Paris, Occupied France · May 27, 1942

On May 10, 1940, Adolf Hitler, having ended Poland’s exis­tence in Sep­tem­ber 1939, turned his wrath on the demo­cra­cies in the West. The Nether­lands and Bel­gium capit­u­lated to his war ma­chine in May. Repre­sen­ta­tives of Marshal Philippe Pétain, who had recently been named premier of the French Third Republic, signed a cease­fire with Hitler on June 22, 1940. Hitler could not have made the armis­tice cere­mony any more humili­ating for the French, occurring as it did in the same rail­way car at Com­piègne in north­ern France where Kaiser Wilhelm II’s dele­gates had signed the World War I armis­tice. Early in October 1940 Marshal Pétain’s collab­o­ra­tionist Vichy govern­ment—named after the resort com­mu­ni­ty in which his admin­is­tra­tion had settled—approved the first French anti-Semi­tic law, Statut des Juifs.

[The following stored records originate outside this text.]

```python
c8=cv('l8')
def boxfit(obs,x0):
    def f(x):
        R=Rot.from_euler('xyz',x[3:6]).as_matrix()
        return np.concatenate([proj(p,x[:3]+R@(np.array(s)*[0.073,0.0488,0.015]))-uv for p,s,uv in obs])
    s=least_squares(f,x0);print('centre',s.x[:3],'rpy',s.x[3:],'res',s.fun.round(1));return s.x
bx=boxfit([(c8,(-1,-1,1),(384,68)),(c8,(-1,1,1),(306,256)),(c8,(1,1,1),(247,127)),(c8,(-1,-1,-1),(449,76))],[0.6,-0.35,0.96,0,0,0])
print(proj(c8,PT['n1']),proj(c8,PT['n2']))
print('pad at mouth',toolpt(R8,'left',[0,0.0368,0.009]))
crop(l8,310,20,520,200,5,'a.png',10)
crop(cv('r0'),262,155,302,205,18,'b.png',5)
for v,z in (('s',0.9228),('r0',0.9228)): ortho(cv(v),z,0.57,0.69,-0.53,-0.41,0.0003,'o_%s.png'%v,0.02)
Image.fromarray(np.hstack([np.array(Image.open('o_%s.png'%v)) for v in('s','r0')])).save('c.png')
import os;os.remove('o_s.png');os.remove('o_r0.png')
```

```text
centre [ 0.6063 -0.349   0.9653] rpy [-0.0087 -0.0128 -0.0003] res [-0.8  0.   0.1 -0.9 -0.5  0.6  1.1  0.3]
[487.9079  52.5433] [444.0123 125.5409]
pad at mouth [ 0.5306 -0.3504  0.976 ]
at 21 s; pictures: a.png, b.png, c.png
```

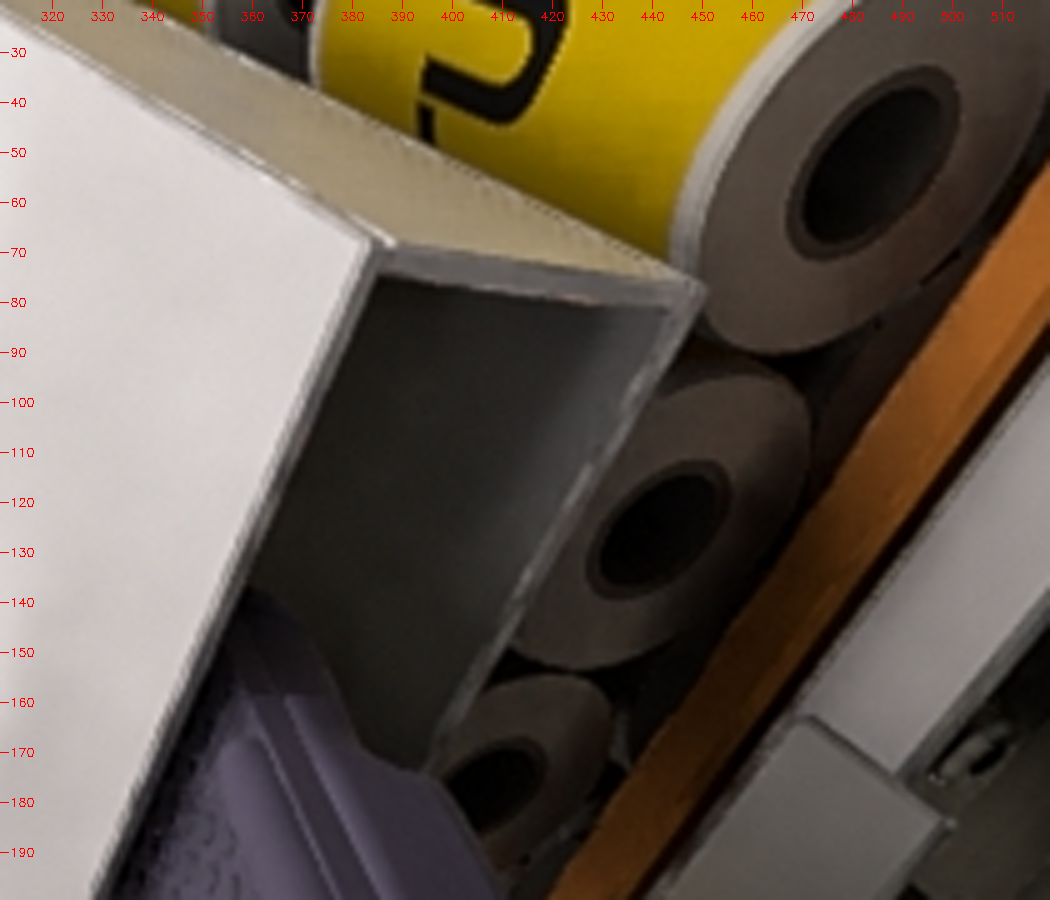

Simi­lar anti-Semitic laws were quickly approved in the Vichy pos­ses­sions of Algeria, Morocco, and Tunisia. Passed largely unopposed and with­out coer­cion from Ger­man authori­ties, the French defined Jewish­ness in more encom­passing terms than did the Nazis’ in­famous Nurem­berg Laws of the 1930s, and like the Nurem­berg Laws the Statut des Juifs deprived French Jews of the right to hold public office and deprived them of nor­mal French citizen­ship. Natu­ral­ized French citi­zens had their papers revoked. Arrests of Jews in Paris began in May 1941, not long after the estab­lish­ment of a Gen­eral Com­mis­sariat for Jewish Ques­tions. In the sum­mer of 1941 the chasse aux Juifs, the hunt for Jews, began in earnest, so zeal­ously pursued by French collab­o­ra­tors and anti-Semites that even the Nazis were said to be im­pressed. The Milice (French Gestapo, nomi­nally headed by Vichy Prime Minis­ter and Minis­ter of the Inte­rior, Pierre Laval) and the French Self-Defense Corps, both largely manned by native Fas­cist thugs and released jail­birds, helped the Ger­mans round up thou­sands of Jews for depor­ta­tion. The vic­tims were taken to the newly opened in­tern­ment camp of Drancy on the out­skirts of Paris, others to a camp at Com­piègne. (In all, there were over 200 intern­ment camps in France and its over­seas pos­ses­sions.) On this date in 1942 more than a thou­sand French Jews, the first of over 75,000, were herded into cattle cars destined for Nazi camps in the east—chiefly Auschwitz—where they would be systematically exterminated.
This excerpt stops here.